英国で愛された45年間の履歴と波乱のオークション結果
昨2025年末のボナムズ「The Bond Street Sale:Important Collectors’ Motor Cars and Automobilia」オークションに出品されたランボルギーニ ハラマSは、マニュアルトランスミッション+左ハンドル仕様車。1973年にサンタ・アガータ・ボロニェーゼ工場から送り出され、1980年5月に、5万7000キロを走行した段階で、今回のオークション出品者でもある現オーナーの手元にやってきた。
それ以前の所有者として記録されているのは、英国の石油・潤滑油製造会社の「バーマ・カストロール」社。そののち、英国チェシャー州ナッツフォードのディーラー「ニック・シュリグリー=ファイグル」を介して6600ポンドで現オーナーの手にわたり、当時は「UCA 291V」のナンバープレートで登録されていた。
1980年代初頭にボディ色替えのための再塗装、ボディの軽微なリペア、インテリアの張り替え、新品カーペットへの施工が行われ、これらの作業に約6000ポンドが費やされたのち、1982年に「VF 25」というイギリスでは稀少性が高く価値のある、短いアルファベットと数字で組みあわされた特別公布ナンバープレートとともに登録された。

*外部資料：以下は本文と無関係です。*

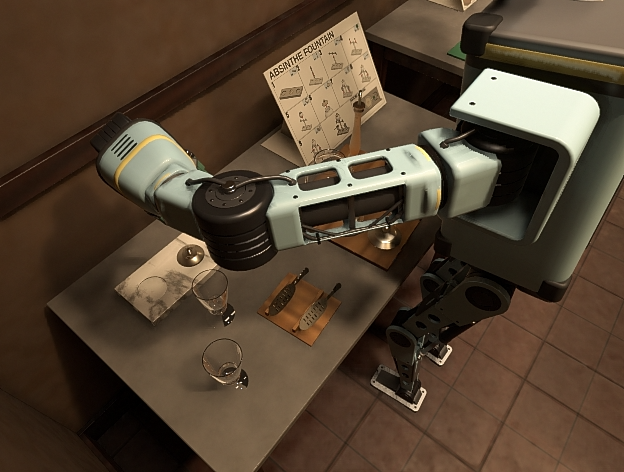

翌1983年、現オーナーは英国の航空機メーカー「BAC(British Aircraft Corporation)」勤務のため滞在していたサウジアラビアから帰国し、英国に永住権を取得。以降の定期メンテナンスはランカシャー州ライザムの「フェルディーズ・ガレージ」に委託され、1985年から2019年までの34年に渡る詳細な作業書が保管されている。
2005年には、走行距離6万7000kmの段階でクラッチアッセンブリーを新品へと交換。また直近の請求書は、2022年に同じくライザムの「モダン・クラシックス」社による新品タイヤとホイール修復(2600ポンド)に支払われたとある。現時点における最後の車検は2018年、走行距離6万8800km時に実施され、ボナムズ・オークション社の公式オークションカタログ作成時の走行距離は、6万9016kmと申告されていた。

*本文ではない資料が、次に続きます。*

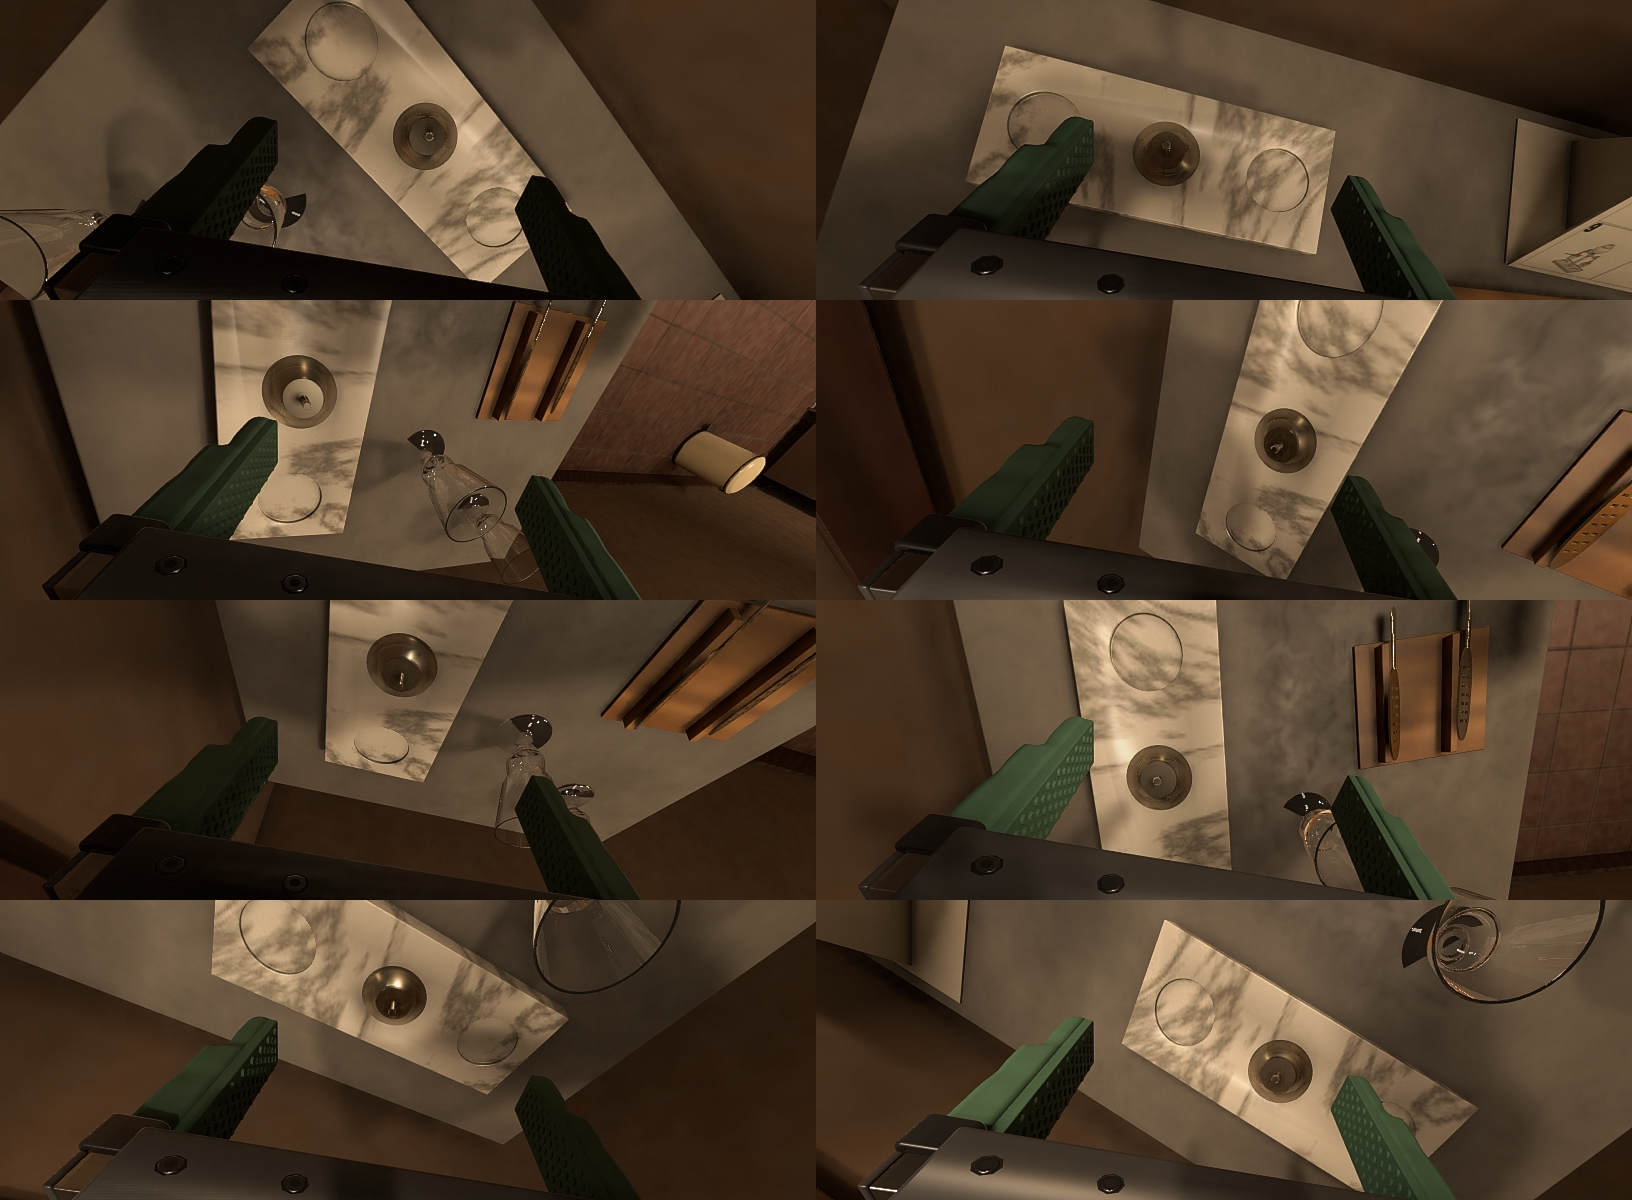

さらに、オリジナルのセールスパンフレットや英国内での登録履歴を記した「V5C証明書」、1979年当時の走行距離計表示5万5000キロを記録したものも含む、多数の古いMoT車検証明書もドキュメントファイル内に保管されているとのこと。ただし、先述した特別登録された短いナンバープレート「VF 25」は、その稀少性から別売(!)との由であった。

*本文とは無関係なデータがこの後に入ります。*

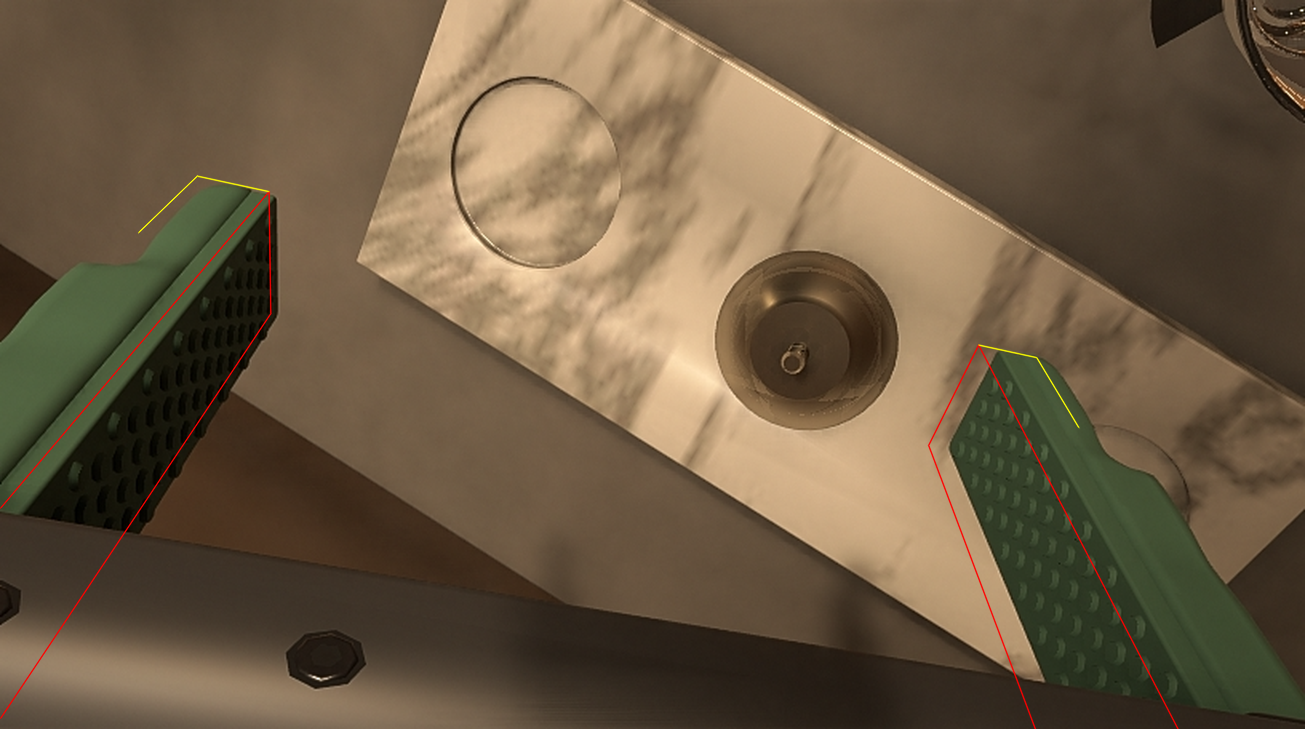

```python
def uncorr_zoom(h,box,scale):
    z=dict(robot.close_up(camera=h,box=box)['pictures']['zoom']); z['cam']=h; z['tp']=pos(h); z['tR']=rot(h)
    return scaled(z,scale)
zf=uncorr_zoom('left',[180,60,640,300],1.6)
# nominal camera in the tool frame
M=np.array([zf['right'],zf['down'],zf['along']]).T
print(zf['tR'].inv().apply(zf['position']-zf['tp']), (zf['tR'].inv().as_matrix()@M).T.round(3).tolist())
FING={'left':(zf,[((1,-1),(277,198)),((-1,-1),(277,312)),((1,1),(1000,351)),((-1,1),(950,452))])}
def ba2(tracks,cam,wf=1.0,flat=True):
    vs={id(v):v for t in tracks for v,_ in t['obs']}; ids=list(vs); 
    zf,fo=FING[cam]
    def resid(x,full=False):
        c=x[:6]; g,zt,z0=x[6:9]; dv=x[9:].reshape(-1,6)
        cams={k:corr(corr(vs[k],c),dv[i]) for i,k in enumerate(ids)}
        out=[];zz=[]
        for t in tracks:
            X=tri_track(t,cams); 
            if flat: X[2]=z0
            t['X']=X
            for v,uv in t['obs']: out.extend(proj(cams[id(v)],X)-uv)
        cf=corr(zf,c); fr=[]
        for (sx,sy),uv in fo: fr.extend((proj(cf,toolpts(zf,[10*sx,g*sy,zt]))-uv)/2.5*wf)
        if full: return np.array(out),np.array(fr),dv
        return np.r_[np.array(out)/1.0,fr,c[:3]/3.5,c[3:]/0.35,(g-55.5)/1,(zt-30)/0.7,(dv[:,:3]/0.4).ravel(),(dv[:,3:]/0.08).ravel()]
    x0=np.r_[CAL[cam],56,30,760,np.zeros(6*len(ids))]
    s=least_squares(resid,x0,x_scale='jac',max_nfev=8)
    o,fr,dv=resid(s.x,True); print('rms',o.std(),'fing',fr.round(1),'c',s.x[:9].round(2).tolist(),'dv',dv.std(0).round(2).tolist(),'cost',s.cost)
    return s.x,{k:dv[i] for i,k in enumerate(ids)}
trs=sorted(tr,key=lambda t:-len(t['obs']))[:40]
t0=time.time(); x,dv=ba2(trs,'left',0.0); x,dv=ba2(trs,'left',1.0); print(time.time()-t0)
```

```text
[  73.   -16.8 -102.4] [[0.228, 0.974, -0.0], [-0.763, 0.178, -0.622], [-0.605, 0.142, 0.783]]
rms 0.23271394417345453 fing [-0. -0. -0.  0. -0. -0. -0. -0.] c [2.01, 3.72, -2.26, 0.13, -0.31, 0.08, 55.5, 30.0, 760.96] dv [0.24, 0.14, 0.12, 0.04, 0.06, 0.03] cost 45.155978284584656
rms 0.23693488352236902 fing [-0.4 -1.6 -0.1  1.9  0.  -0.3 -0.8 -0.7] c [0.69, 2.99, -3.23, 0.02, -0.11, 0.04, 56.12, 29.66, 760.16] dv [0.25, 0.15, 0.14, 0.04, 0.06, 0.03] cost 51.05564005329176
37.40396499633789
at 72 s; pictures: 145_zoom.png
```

ボナムズ社では、今回の出品にあたって9万ポンド~12万ポンド(邦貨換算約1908万円〜2544万円)という、現在の市場におけるハラマの評価を熟慮したと思われるエスティメート(推定落札価格)を設定した。ところが2025年12月11日、同社がロンドン市内ニュー・ボンドストリートに構える「ボナムズ・ショーケース」で行われた競売では、エスティメート下限を大きく割り込む7万8200ポンド、現在のレートで日本円に換算すれば約1650万円という、売り手にとってはいささか残念、落札者にとってはリーズナブルと言えるハンマープライスで落札に至ったのだ。この値付け、貴方ならどう思っただろうか。